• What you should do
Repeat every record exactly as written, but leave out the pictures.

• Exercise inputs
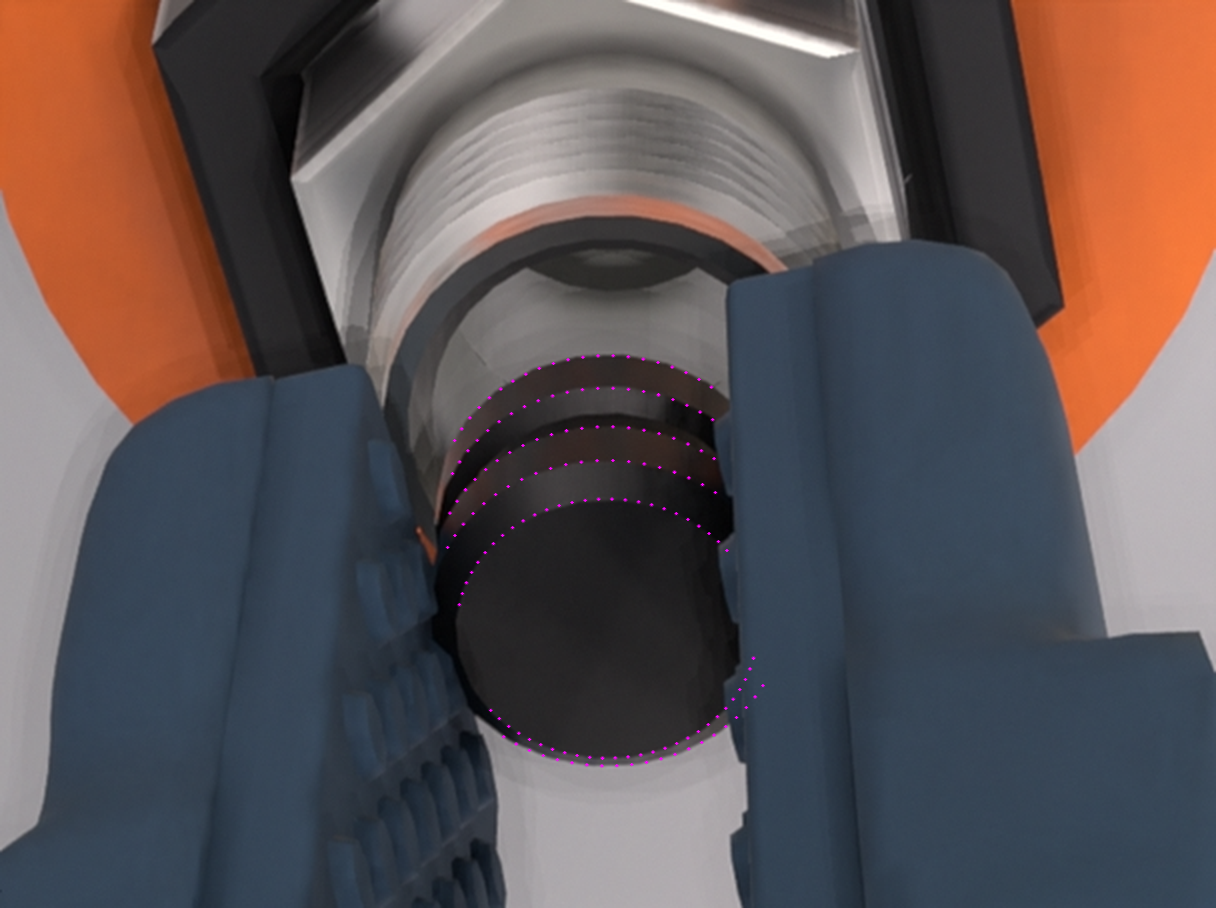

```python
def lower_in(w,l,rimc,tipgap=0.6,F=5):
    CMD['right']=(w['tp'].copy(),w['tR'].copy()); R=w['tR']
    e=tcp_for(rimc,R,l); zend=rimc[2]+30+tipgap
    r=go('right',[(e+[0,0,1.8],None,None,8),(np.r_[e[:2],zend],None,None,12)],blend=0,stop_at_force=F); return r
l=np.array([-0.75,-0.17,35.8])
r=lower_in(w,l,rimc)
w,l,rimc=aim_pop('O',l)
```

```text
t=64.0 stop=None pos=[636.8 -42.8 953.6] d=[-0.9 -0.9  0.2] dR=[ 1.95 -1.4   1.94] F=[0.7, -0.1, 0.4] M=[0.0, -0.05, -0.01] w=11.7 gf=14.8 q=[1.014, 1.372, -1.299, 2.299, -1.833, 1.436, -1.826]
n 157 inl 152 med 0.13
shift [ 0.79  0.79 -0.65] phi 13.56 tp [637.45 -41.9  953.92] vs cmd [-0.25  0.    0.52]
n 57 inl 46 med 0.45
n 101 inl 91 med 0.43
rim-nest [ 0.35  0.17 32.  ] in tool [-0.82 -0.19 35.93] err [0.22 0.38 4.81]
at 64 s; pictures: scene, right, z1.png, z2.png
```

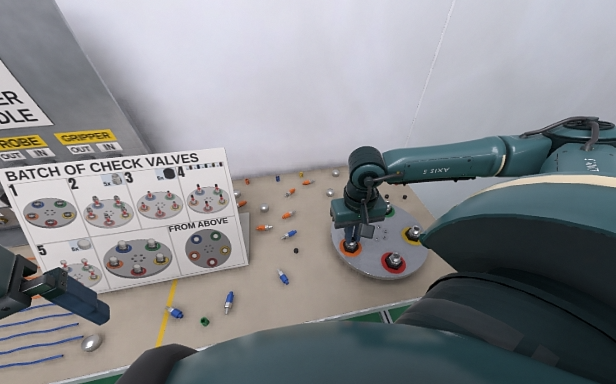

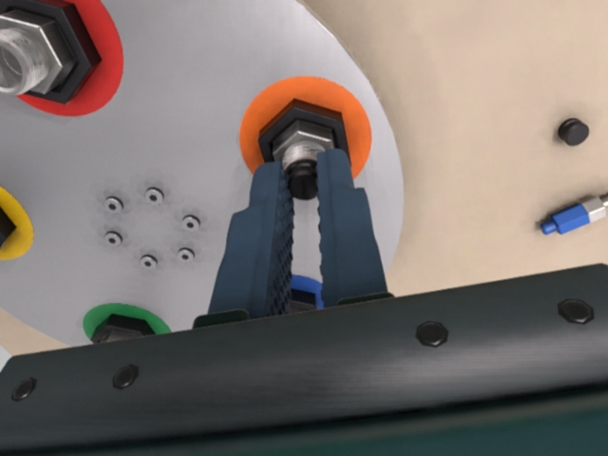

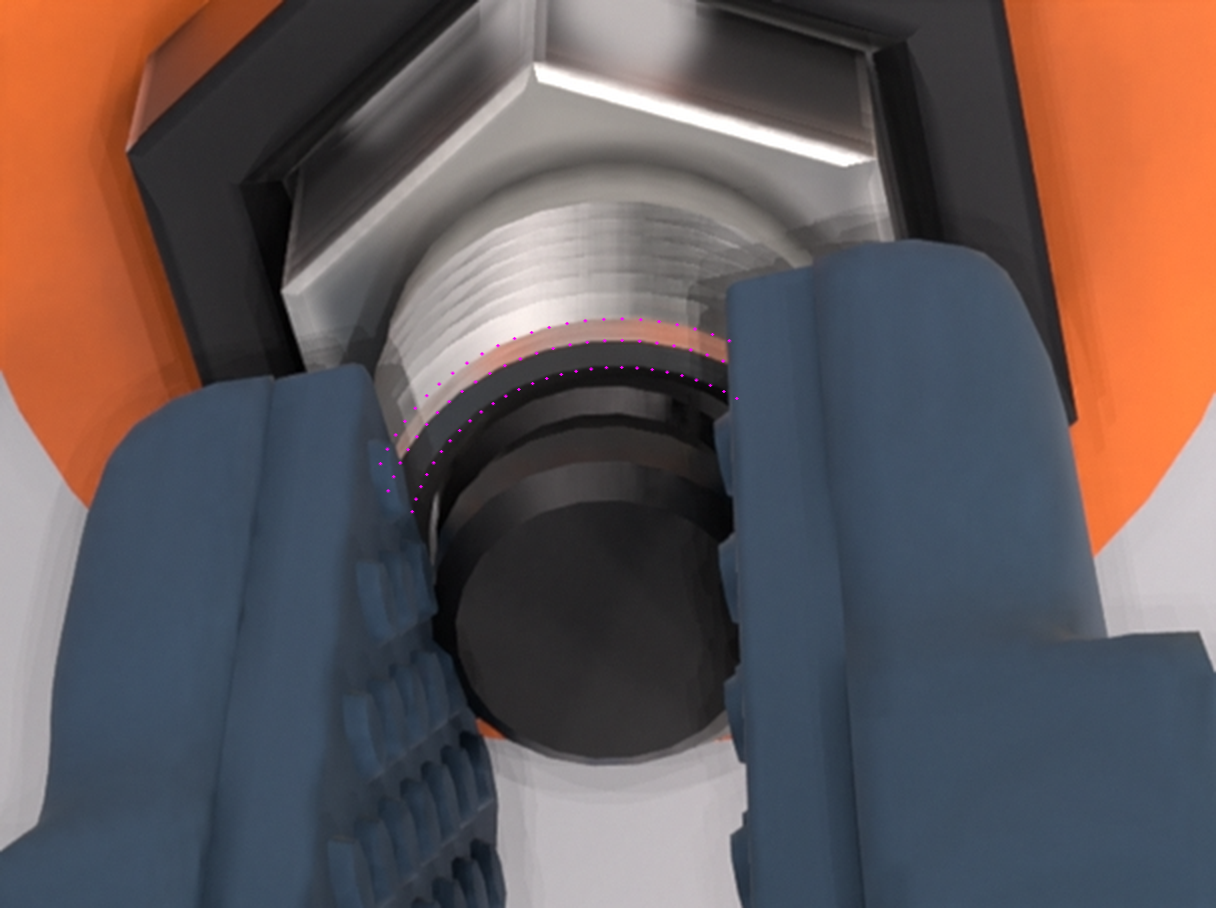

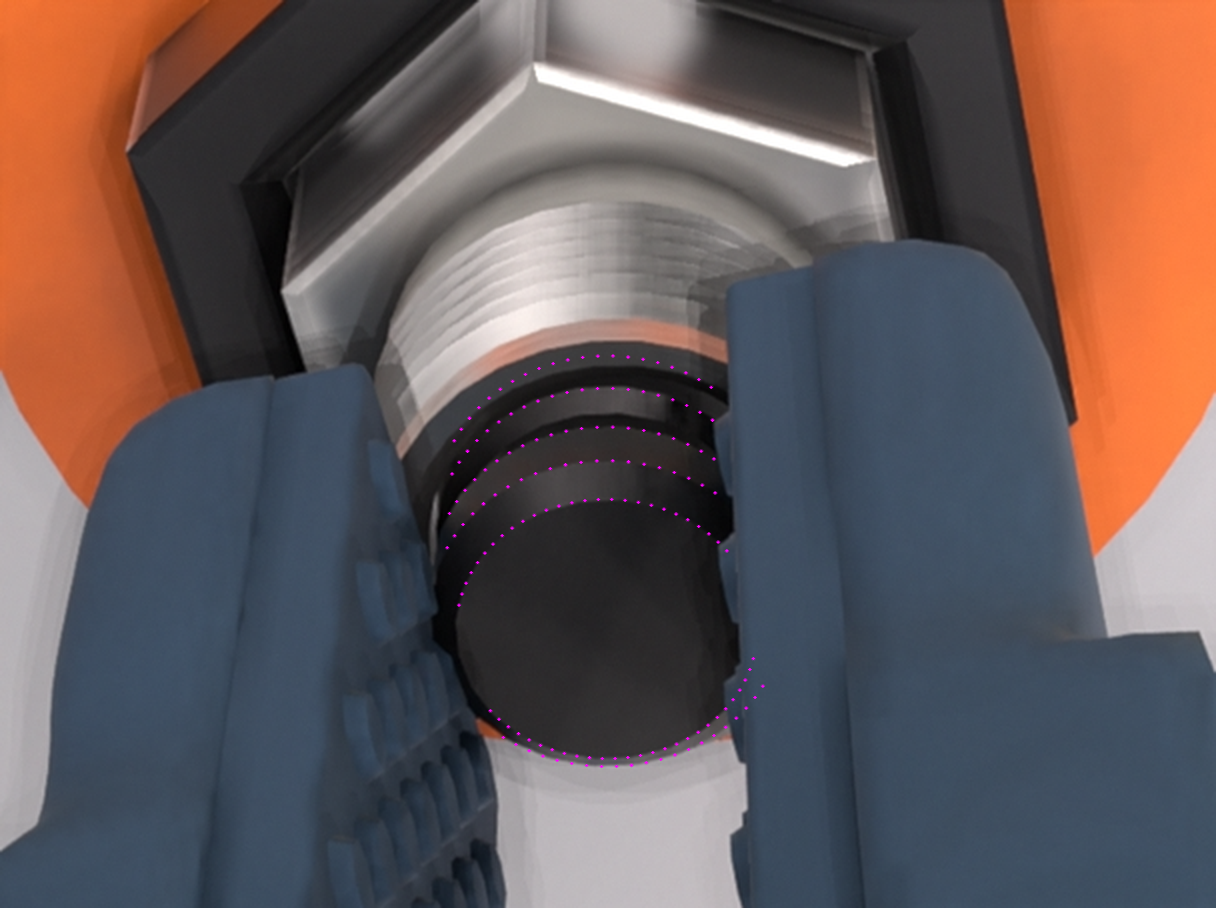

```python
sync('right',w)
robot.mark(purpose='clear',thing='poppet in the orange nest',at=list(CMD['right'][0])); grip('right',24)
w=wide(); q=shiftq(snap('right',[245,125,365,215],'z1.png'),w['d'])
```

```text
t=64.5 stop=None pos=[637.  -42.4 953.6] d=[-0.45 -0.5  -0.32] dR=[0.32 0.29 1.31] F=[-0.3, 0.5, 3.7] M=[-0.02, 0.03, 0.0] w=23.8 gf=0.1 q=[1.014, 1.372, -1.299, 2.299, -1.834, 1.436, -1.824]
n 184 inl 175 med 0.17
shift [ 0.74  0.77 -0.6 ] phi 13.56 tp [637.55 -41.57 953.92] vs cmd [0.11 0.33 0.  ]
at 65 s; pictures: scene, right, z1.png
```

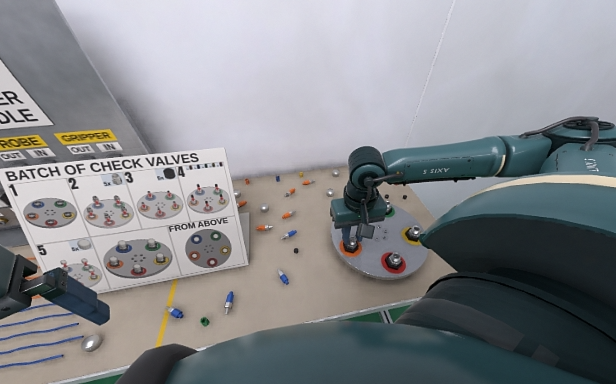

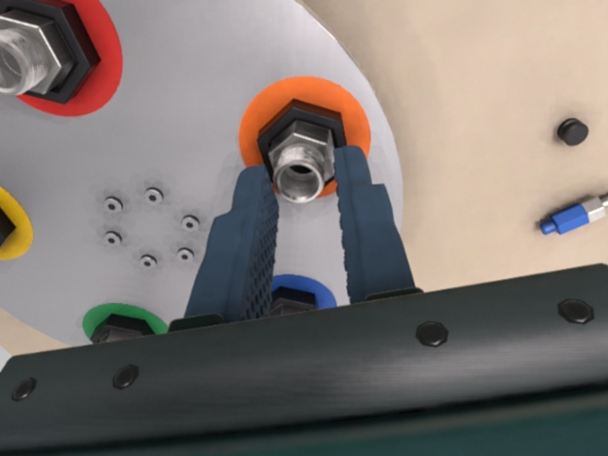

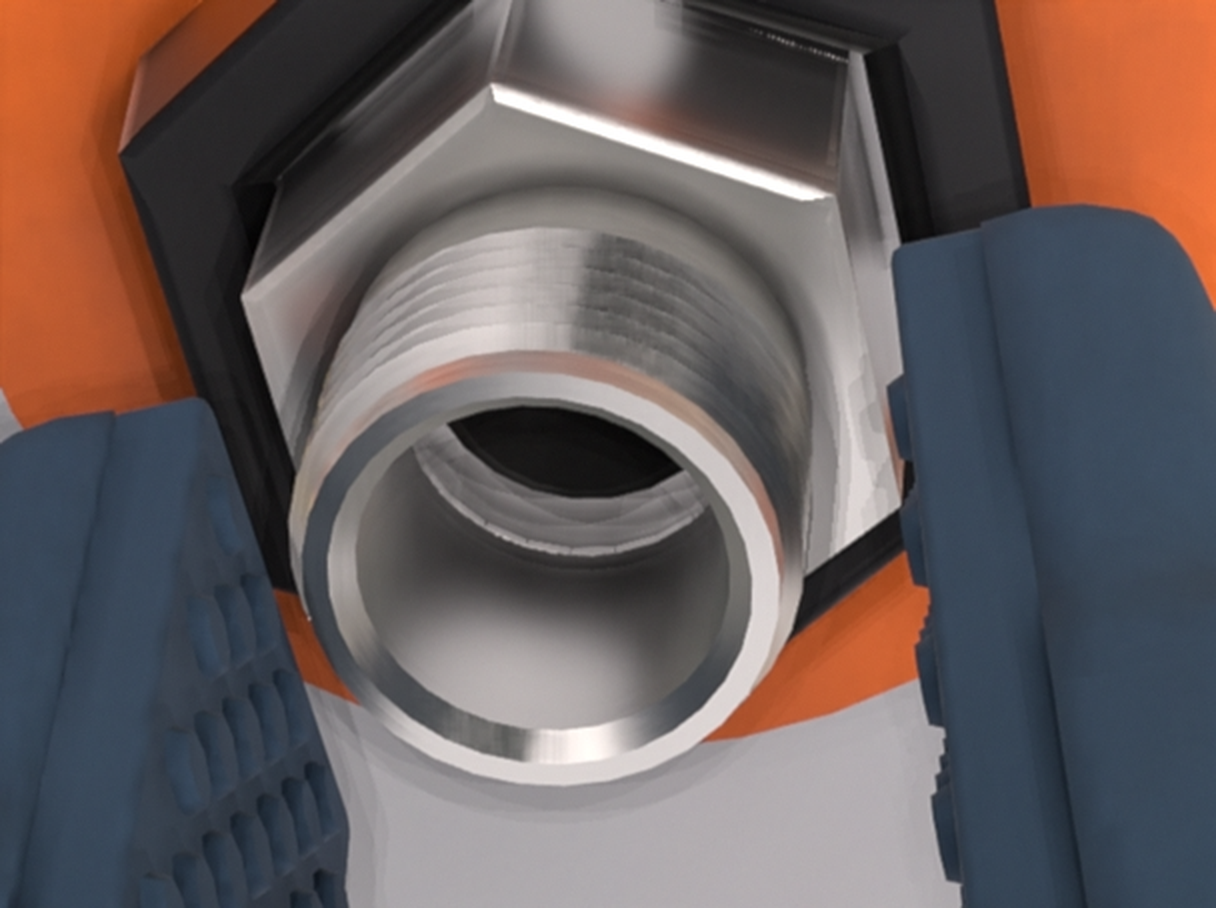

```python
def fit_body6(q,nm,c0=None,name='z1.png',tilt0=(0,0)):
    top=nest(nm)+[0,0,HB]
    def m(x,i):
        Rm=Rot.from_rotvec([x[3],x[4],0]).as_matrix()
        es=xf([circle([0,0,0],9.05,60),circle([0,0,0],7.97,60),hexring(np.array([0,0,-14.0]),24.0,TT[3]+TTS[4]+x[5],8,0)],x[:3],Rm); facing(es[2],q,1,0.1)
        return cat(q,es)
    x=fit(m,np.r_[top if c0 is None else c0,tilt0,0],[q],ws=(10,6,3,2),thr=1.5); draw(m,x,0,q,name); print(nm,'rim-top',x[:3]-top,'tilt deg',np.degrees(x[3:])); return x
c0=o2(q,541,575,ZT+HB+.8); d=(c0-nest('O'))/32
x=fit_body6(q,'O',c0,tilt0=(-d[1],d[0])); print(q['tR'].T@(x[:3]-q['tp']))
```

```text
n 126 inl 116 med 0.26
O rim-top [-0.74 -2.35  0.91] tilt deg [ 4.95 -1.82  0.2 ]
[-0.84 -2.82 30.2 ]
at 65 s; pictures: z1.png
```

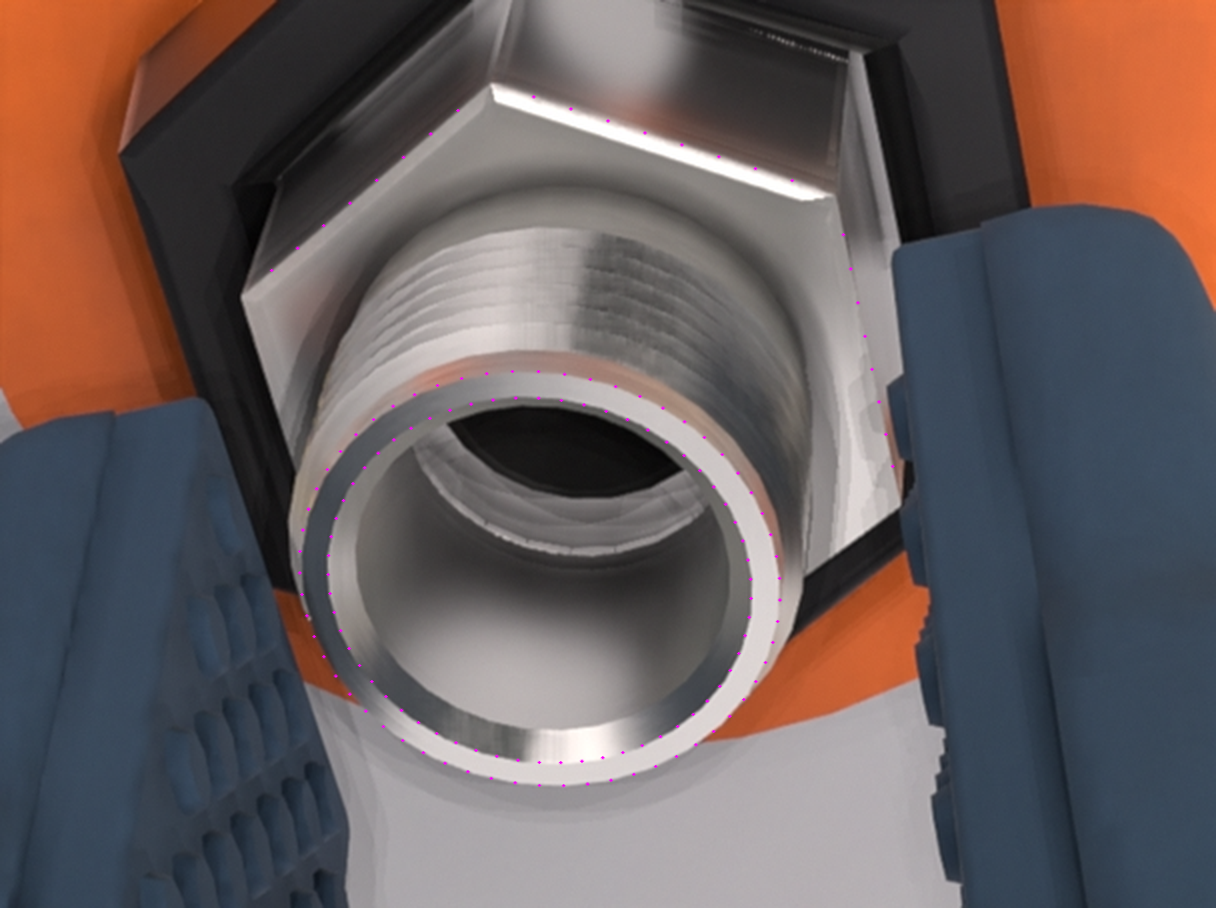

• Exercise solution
```python
def lower_in(w,l,rimc,tipgap=0.6,F=5):
    CMD['right']=(w['tp'].copy(),w['tR'].copy()); R=w['tR']
    e=tcp_for(rimc,R,l); zend=rimc[2]+30+tipgap
    r=go('right',[(e+[0,0,1.8],None,None,8),(np.r_[e[:2],zend],None,None,12)],blend=0,stop_at_force=F); return r
l=np.array([-0.75,-0.17,35.8])
r=lower_in(w,l,rimc)
w,l,rimc=aim_pop('O',l)
```

```text
t=64.0 stop=None pos=[636.8 -42.8 953.6] d=[-0.9 -0.9  0.2] dR=[ 1.95 -1.4   1.94] F=[0.7, -0.1, 0.4] M=[0.0, -0.05, -0.01] w=11.7 gf=14.8 q=[1.014, 1.372, -1.299, 2.299, -1.833, 1.436, -1.826]
n 157 inl 152 med 0.13
shift [ 0.79  0.79 -0.65] phi 13.56 tp [637.45 -41.9  953.92] vs cmd [-0.25  0.    0.52]
n 57 inl 46 med 0.45
n 101 inl 91 med 0.43
rim-nest [ 0.35  0.17 32.  ] in tool [-0.82 -0.19 35.93] err [0.22 0.38 4.81]
at 64 s; pictures: scene, right, z1.png, z2.png
```





```python
sync('right',w)
robot.mark(purpose='clear',thing='poppet in the orange nest',at=list(CMD['right'][0])); grip('right',24)
w=wide(); q=shiftq(snap('right',[245,125,365,215],'z1.png'),w['d'])
```

```text
t=64.5 stop=None pos=[637.  -42.4 953.6] d=[-0.45 -0.5  -0.32] dR=[0.32 0.29 1.31] F=[-0.3, 0.5, 3.7] M=[-0.02, 0.03, 0.0] w=23.8 gf=0.1 q=[1.014, 1.372, -1.299, 2.299, -1.834, 1.436, -1.824]
n 184 inl 175 med 0.17
shift [ 0.74  0.77 -0.6 ] phi 13.56 tp [637.55 -41.57 953.92] vs cmd [0.11 0.33 0.  ]
at 65 s; pictures: scene, right, z1.png
```




```python
def fit_body6(q,nm,c0=None,name='z1.png',tilt0=(0,0)):
    top=nest(nm)+[0,0,HB]
    def m(x,i):
        Rm=Rot.from_rotvec([x[3],x[4],0]).as_matrix()
        es=xf([circle([0,0,0],9.05,60),circle([0,0,0],7.97,60),hexring(np.array([0,0,-14.0]),24.0,TT[3]+TTS[4]+x[5],8,0)],x[:3],Rm); facing(es[2],q,1,0.1)
        return cat(q,es)
    x=fit(m,np.r_[top if c0 is None else c0,tilt0,0],[q],ws=(10,6,3,2),thr=1.5); draw(m,x,0,q,name); print(nm,'rim-top',x[:3]-top,'tilt deg',np.degrees(x[3:])); return x
c0=o2(q,541,575,ZT+HB+.8); d=(c0-nest('O'))/32
x=fit_body6(q,'O',c0,tilt0=(-d[1],d[0])); print(q['tR'].T@(x[:3]-q['tp']))
```

```text
n 126 inl 116 med 0.26
O rim-top [-0.74 -2.35  0.91] tilt deg [ 4.95 -1.82  0.2 ]
[-0.84 -2.82 30.2 ]
at 65 s; pictures: z1.png
```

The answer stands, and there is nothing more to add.